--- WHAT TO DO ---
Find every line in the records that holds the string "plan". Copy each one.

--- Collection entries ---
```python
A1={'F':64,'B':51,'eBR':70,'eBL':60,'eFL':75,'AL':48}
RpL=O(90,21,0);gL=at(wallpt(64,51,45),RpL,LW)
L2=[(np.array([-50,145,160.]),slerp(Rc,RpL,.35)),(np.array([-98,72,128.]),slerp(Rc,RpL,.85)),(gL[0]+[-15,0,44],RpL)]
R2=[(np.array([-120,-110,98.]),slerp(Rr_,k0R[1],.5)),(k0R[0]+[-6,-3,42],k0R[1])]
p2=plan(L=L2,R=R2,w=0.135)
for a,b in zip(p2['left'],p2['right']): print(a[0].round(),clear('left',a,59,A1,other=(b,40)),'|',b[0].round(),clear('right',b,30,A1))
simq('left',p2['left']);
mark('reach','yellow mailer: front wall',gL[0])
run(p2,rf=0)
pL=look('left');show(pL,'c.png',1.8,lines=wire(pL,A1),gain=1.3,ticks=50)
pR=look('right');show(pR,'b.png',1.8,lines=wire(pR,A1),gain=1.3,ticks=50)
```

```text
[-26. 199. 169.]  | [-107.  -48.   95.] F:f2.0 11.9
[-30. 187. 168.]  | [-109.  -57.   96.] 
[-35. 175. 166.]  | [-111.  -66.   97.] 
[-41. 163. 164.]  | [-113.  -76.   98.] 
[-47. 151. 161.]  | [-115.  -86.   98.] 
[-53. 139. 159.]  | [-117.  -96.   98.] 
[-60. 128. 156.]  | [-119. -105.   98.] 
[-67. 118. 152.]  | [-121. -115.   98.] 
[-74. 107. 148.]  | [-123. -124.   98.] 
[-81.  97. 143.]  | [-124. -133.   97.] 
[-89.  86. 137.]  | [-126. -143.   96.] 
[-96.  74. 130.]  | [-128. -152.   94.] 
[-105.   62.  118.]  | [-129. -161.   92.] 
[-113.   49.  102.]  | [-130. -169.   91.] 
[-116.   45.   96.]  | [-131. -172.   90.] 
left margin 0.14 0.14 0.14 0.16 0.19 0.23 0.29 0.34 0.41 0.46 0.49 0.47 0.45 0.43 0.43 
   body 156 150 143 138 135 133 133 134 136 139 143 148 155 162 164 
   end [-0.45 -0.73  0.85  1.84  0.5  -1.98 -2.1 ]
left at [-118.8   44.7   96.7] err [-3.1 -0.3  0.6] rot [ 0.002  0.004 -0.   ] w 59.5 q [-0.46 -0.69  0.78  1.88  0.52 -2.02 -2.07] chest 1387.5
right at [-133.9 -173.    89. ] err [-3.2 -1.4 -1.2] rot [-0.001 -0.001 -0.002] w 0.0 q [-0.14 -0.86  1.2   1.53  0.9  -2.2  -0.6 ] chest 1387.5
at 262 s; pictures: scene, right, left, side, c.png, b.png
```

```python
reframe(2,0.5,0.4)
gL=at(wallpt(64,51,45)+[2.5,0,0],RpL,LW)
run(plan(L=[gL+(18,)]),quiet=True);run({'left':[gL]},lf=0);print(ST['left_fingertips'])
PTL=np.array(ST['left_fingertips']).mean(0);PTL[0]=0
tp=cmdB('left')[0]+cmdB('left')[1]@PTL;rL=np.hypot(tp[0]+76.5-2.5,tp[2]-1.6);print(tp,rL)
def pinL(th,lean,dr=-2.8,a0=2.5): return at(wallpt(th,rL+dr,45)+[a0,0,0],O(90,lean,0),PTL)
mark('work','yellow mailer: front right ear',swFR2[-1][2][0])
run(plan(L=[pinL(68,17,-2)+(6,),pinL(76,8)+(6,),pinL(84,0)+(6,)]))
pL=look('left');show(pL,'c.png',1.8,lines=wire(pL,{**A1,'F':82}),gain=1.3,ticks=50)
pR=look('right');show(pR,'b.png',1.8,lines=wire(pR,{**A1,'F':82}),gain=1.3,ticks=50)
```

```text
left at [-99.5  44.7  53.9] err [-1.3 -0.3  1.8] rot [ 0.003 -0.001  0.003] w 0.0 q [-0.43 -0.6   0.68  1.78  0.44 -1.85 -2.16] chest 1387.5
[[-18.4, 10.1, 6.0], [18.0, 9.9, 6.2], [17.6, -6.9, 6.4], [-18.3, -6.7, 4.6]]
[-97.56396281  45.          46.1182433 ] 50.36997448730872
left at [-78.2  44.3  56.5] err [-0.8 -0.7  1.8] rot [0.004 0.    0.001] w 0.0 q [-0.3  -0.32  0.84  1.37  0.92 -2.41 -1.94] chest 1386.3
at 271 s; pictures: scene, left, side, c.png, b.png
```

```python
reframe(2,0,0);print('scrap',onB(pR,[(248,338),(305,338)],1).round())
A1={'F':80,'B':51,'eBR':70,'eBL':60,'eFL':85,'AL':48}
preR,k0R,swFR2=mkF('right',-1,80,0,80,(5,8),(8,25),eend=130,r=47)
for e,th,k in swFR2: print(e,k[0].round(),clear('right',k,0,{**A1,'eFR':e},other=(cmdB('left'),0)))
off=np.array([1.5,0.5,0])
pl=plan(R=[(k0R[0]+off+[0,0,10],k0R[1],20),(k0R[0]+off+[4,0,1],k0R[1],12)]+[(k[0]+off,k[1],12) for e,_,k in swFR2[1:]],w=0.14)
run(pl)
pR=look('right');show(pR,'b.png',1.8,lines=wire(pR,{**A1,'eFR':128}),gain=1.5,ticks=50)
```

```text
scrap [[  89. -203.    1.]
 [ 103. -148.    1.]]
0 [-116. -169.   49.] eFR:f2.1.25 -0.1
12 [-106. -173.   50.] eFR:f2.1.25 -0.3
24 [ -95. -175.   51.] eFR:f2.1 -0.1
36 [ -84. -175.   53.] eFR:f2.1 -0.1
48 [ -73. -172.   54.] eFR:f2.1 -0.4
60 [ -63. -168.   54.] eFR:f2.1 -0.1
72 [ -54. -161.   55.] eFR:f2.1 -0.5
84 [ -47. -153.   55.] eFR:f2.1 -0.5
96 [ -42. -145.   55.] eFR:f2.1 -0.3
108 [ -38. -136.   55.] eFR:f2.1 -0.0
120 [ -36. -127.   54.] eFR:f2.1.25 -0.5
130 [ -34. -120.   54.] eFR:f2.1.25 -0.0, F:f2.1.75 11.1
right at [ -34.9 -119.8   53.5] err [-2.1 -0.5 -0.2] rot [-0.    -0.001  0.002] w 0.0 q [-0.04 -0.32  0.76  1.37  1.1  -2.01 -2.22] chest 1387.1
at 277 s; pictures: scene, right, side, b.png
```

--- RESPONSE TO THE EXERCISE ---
p2=plan(L=L2,R=R2,w=0.135)
run(plan(L=[gL+(18,)]),quiet=True);run({'left':[gL]},lf=0);print(ST['left_fingertips'])
run(plan(L=[pinL(68,17,-2)+(6,),pinL(76,8)+(6,),pinL(84,0)+(6,)]))
pl=plan(R=[(k0R[0]+off+[0,0,10],k0R[1],20),(k0R[0]+off+[4,0,1],k0R[1],12)]+[(k[0]+off,k[1],12) for e,_,k in swFR2[1:]],w=0.14)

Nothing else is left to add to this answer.